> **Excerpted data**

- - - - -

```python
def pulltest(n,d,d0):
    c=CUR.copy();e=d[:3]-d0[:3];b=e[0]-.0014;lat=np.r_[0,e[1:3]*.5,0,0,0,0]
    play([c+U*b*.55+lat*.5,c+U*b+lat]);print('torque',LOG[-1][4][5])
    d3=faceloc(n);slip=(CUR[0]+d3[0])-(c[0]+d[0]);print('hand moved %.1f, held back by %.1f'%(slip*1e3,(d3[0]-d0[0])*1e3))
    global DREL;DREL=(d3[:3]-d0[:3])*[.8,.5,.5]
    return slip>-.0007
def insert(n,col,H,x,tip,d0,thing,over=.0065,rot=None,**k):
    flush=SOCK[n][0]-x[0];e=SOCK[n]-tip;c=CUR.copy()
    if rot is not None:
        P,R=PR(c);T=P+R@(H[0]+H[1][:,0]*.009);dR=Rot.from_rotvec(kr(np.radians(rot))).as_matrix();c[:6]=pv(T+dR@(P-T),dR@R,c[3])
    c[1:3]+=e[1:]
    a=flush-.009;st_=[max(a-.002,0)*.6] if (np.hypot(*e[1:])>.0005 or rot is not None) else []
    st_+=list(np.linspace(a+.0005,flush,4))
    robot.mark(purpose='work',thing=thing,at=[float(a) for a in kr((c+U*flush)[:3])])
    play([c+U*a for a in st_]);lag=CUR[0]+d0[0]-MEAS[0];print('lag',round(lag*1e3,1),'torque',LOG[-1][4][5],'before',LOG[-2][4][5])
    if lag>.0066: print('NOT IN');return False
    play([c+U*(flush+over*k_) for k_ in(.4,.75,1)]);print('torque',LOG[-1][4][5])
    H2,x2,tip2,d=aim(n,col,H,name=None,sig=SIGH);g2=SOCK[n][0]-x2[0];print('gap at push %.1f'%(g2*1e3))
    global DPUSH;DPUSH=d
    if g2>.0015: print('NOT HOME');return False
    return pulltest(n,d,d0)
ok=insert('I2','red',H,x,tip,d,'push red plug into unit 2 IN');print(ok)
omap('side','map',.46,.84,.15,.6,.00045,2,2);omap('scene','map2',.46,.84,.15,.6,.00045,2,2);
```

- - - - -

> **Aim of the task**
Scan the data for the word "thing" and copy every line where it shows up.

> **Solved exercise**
def insert(n,col,H,x,tip,d0,thing,over=.0065,rot=None,**k):
    robot.mark(purpose='work',thing=thing,at=[float(a) for a in kr((c+U*flush)[:3])])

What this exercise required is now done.